French subsea specialist oilfield services firm Technip is to purchase subsea construction and pipe laying specialists Global Industries for $1.07 billion.
Technip will pay $8 cash for every outstanding share of Global, a 55% premium over the closing share price on Friday. The $1 billion price tag includes assumption of $136 million in debt.
“The acquisition of Global Industries reinforces Technip’s leadership in subsea, one of our three market segments alongside onshore and offshore,” said Thierry Pilenko, Chairman and Chief Executive Officer of Technip, in a statement.
The subsea market — which includes undersea pipelines and sea floor production and processing equipment — is likely to have a very strong year in 2011, Pilenko said.

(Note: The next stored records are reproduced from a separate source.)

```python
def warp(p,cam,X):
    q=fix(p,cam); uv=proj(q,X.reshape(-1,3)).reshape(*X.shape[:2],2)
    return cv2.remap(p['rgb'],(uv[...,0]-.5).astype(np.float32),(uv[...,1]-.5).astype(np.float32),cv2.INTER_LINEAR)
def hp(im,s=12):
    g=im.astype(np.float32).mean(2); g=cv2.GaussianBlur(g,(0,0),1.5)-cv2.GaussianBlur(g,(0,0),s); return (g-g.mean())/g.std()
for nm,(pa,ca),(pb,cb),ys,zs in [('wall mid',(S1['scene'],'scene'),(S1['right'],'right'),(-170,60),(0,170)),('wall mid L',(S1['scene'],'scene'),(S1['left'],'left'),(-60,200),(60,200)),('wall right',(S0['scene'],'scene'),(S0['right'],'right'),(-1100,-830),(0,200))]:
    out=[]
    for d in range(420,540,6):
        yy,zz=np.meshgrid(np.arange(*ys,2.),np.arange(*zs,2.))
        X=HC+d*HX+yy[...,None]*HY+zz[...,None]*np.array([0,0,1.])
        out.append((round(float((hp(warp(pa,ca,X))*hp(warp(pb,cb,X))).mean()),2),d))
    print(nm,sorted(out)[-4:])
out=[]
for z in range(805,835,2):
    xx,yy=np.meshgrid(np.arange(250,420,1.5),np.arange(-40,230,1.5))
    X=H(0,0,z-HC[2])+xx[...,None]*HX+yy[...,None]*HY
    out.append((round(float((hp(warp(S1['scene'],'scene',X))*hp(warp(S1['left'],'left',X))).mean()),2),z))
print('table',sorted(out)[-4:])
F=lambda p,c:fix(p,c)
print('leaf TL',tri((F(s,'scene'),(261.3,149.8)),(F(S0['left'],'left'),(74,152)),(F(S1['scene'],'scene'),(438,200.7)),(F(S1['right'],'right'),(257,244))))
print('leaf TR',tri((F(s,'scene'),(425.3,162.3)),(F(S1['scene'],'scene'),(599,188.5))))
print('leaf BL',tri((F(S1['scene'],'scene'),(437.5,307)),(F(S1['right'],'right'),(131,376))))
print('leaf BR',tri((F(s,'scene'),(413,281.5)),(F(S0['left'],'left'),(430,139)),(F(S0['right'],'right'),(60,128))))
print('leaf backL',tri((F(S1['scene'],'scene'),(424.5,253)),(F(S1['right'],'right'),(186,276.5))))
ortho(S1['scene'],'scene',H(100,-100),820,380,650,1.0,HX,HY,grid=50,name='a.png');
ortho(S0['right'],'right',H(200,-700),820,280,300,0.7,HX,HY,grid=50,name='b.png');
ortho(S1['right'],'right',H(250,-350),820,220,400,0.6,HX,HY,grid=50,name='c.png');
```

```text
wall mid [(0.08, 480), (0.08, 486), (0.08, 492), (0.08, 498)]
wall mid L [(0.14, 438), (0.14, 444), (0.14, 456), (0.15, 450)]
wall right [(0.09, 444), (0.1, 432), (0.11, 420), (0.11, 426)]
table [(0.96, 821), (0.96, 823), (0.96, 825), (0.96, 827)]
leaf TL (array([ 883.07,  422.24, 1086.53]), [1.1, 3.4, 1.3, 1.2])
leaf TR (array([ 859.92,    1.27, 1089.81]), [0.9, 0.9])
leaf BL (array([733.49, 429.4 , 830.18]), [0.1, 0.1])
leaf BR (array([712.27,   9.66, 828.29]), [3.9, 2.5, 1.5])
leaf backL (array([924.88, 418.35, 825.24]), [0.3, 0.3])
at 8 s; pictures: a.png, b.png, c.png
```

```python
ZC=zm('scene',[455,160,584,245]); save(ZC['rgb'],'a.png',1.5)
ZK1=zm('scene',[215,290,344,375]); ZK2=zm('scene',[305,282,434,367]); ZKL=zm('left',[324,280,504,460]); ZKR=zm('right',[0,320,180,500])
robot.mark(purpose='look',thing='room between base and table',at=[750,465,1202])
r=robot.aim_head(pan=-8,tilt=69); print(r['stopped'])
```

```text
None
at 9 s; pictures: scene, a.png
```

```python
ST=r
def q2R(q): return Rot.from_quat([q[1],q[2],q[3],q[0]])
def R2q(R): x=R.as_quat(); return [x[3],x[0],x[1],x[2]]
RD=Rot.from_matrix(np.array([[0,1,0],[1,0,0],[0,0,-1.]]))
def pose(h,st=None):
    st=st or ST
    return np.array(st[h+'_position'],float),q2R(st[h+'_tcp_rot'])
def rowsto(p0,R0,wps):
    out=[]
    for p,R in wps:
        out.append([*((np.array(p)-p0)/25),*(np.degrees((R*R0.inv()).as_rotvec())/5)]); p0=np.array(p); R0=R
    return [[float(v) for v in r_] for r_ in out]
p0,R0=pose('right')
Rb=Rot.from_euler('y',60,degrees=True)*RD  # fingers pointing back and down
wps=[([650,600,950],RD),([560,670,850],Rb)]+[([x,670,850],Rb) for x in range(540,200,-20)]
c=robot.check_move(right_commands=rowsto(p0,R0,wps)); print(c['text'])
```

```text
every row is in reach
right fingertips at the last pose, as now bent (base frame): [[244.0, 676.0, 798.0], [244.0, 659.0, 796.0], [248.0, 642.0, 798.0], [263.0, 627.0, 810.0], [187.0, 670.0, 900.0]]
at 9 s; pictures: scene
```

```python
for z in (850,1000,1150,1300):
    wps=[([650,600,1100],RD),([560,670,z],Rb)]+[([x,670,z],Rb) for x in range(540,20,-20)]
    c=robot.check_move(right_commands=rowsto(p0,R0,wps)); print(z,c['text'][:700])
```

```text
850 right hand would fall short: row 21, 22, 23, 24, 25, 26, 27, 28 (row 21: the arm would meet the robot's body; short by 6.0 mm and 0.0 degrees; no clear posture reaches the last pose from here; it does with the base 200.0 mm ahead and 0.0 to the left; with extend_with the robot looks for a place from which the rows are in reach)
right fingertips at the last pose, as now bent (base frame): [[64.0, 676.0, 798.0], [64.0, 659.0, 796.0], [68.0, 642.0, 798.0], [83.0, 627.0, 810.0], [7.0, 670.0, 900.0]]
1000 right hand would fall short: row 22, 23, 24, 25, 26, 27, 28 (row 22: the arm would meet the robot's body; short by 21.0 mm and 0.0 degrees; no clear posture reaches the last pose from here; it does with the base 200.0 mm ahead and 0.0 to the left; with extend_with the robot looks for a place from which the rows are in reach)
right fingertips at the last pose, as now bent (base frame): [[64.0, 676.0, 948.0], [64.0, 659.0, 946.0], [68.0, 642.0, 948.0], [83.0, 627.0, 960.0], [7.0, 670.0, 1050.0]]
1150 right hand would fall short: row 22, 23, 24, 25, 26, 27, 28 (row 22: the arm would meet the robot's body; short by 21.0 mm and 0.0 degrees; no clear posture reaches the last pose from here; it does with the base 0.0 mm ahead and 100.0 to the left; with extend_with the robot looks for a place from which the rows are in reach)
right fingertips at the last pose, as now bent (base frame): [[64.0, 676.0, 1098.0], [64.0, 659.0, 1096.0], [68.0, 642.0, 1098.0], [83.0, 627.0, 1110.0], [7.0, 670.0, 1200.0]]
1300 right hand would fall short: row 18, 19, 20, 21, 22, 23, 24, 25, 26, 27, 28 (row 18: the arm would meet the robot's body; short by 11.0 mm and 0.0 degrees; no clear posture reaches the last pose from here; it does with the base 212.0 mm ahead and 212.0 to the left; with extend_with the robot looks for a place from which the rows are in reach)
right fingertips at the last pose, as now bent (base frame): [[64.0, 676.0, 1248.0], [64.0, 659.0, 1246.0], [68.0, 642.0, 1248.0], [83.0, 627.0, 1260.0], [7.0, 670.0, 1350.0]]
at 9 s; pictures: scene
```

“Our own backlog at end-June 2011 is above its previous peak. We see that our customers continue to firm up a substantial number of large offshore developments with Brazil, the Gulf of Mexico, West Africa and Asia Pacific leading the way to drive future growth,” he said.
Global is based in Carlyss, La. but has its international headquarters in Houston. It has 2,300 employees and operates 14 ships, ranging from subsea pipe laying vessels to heavy-lift vessels.
Technip has 23,000 employees and currently operates 20 ships involved in offshore construction. Before this deal Technip lacked vessels with “S-lay” capabilities for laying pipelines. That process involves using vessels with large underwater tressels that help guide a continuously welded string of pipe to the sea floor.
Global has two new s-lay vessels, the Global 1200 and Global 1201, which can lay 60-inch diameter, concrete-coated pipelines in nearly 10,000 feet of water.
There are roughly $30 million in “cost synergies” between the two companies, meaning there is relatively little overlap in assets and large cuts in personnel are unlikely.
The deal is expected to close in 2012.